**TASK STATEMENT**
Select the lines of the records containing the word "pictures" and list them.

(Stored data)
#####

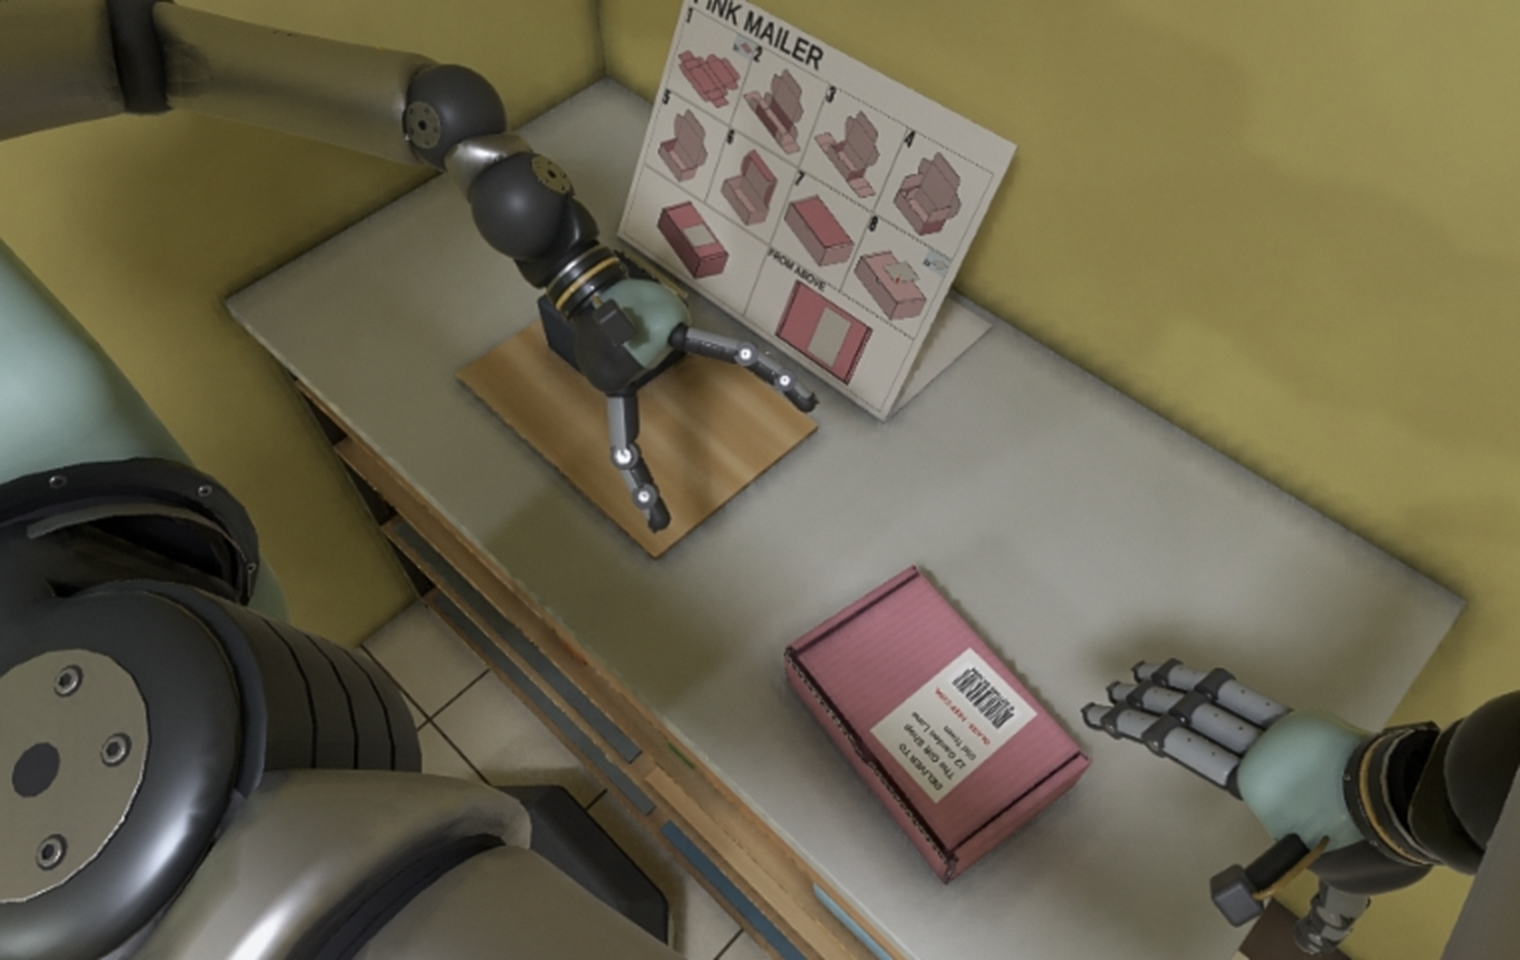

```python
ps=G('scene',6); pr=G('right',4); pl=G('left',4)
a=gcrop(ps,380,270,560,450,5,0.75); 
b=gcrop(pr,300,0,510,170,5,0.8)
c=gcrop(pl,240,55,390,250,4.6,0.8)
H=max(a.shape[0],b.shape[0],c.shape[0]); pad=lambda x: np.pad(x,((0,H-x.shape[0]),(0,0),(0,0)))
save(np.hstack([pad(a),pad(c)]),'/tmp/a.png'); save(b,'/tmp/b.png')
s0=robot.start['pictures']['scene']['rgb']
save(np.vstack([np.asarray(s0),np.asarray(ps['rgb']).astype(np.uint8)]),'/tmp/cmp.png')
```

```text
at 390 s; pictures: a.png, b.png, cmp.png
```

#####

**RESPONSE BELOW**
s0=robot.start['pictures']['scene']['rgb']
at 390 s; pictures: a.png, b.png, cmp.png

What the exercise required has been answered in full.